Ultimo aggiornamento  04 aprile 2020 05:25

Le 50 candeline della McLaren.

Marco Perugini ·

A Montecarlo, nell'ultimo GP di Formula 1 disputato, ha vinto Hamilton ma la festa era per la McLaren, schierata sul tracciato del Principato di Monaco con 50 candeline sul cofano. E’ infatti passato mezzo secolo dal 1966, quando il pilota neozelandese Bruce McLaren portò proprio a Montecarlo la “sua” inedita M2B con un avveniristico telaio in mallite, lastre di alluminio incollate su pannelli di balsa. La leggerezza fu un punto di forza della vettura, non altrettanto si può dire del motore Ford derivato dalle corse americane che non rese al meglio e si ruppe al nono giro, lasciando la vittoria a Jackie Stewart con la BRM davanti alla Ferrari di Lorenzo Bandini.

182 vittorie e 20 titoli mondiali piloti e costruttori

Tante cose sono cambiate da allora, anche nell’auto: basti pensare che nel 1966, anno delle ultime esibizioni in pubblico di Beatles e The Doors, Fiat stipulò un contratto con il governo sovietico per la realizzazione di un’auto in Russia, dall’altra parte del mondo rispetto all'allora fulcro di Detroit. In 50 anni la McLaren ha collezionato in F1 182 vittorie (la prima nel 1968 in Belgio per mano del fondatore), 12 titoli piloti (il primo con Emerson Fittipaldi nel 1974), 8 mondiali costruttori, 485 podi e 155 pole position.

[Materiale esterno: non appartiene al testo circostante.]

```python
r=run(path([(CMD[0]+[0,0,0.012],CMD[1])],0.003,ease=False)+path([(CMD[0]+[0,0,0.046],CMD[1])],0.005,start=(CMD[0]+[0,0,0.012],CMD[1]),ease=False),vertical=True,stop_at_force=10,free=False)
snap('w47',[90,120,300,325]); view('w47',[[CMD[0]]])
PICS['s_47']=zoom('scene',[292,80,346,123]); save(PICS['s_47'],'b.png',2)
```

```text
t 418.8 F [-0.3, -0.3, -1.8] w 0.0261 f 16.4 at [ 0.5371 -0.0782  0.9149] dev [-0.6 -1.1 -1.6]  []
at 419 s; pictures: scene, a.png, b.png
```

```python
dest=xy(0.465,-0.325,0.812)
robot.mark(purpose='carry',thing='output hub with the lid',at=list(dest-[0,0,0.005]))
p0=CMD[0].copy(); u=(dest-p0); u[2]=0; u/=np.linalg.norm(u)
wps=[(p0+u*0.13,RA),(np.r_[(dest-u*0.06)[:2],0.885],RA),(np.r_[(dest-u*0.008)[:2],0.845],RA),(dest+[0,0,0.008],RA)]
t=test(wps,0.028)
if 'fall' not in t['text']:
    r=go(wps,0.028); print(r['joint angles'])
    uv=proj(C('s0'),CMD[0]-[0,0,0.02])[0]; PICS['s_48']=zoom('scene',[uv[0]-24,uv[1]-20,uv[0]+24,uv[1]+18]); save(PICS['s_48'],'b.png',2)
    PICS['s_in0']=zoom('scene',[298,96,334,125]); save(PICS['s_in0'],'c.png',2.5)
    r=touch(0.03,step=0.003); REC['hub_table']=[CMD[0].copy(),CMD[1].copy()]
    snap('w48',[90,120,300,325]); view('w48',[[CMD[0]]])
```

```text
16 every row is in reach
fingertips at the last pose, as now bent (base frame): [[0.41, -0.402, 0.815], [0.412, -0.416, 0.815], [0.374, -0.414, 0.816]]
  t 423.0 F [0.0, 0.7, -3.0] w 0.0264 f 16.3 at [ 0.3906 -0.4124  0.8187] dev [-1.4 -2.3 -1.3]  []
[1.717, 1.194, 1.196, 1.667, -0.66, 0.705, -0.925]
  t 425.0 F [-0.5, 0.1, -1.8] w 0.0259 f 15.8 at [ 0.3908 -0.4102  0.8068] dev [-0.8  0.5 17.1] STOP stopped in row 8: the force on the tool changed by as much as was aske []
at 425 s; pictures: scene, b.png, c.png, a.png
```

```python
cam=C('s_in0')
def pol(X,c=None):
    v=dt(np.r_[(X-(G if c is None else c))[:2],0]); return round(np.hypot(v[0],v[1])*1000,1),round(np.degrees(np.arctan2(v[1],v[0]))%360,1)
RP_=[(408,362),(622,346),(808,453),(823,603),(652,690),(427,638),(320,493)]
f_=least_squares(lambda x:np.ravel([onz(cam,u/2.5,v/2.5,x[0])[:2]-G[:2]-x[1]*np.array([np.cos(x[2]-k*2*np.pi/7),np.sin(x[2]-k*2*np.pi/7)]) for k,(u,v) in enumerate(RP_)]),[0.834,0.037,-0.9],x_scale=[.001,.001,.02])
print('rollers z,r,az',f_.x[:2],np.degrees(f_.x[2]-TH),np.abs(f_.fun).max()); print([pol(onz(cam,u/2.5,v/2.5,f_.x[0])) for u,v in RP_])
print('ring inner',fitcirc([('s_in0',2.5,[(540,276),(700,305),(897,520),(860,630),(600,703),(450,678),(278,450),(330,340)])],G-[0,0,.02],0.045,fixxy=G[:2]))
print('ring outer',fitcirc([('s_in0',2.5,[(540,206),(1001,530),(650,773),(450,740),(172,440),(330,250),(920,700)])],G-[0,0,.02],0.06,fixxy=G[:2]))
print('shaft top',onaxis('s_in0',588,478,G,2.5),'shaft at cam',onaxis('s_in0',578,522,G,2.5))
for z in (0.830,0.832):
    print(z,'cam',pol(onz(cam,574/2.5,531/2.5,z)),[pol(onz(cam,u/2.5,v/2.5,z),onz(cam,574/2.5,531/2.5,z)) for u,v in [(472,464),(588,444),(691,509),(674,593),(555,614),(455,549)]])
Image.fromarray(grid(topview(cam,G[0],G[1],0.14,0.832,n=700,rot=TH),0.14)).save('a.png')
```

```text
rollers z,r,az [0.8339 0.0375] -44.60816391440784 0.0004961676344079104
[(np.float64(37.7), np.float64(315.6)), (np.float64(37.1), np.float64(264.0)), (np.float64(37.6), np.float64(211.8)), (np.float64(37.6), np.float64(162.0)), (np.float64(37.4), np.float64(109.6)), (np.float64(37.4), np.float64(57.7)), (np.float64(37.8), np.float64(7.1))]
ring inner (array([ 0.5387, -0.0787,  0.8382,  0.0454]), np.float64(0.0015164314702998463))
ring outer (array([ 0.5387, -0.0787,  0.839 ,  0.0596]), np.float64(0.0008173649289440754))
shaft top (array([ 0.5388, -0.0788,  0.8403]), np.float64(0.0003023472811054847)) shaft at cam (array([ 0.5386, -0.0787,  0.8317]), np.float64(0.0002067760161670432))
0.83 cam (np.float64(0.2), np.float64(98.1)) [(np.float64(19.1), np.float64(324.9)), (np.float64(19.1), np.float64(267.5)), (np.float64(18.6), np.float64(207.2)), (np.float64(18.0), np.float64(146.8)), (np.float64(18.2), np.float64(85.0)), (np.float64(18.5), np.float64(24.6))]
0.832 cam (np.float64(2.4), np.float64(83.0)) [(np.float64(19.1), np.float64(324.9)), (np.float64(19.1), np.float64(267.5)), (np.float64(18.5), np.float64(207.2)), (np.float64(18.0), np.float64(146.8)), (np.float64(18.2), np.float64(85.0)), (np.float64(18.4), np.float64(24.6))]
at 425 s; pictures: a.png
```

Uomini e imprese da leggenda

La storia di McLaren è fatta di uomini oltre che di numeri, perché al volante si sono seduti piloti divenuti leggenda come James Hunt, Niki Lauda, Alain Prost, Ayrton Senna e Mika Hakkinen. Anche alcuni dei protagonisti di oggi hanno corso e vinto con McLaren, tra cui Fernando Alonso, Luis Hamilton e Kimi Raikkonen. Sotto il segno di McLaren si sono consumati confronti epici come quello tra Hunt e Lauda (allora Ferrari) nel 1976; il “derby” del 1984 tra Lauda e Prost, vinto dall’austriaco con il titolo per mezzo punto di vantaggio (il margine più risicato nella F1), oltre a quello del 1989 tra Senna e Prost, trionfato dal francese dopo i contatti e le squalifiche di Suzuka; il trenino di Alonso e Hamilton con le auto accodate ai box durante le qualifiche del GP di Budapest nel 2007. Nel palmares non mancano le imprese, come quella nel 1983 di John Watson, vittorioso al traguardo dopo essere partito dalla 22sima posizione: nessuno è mai riuscito a fare meglio dalle retrovie.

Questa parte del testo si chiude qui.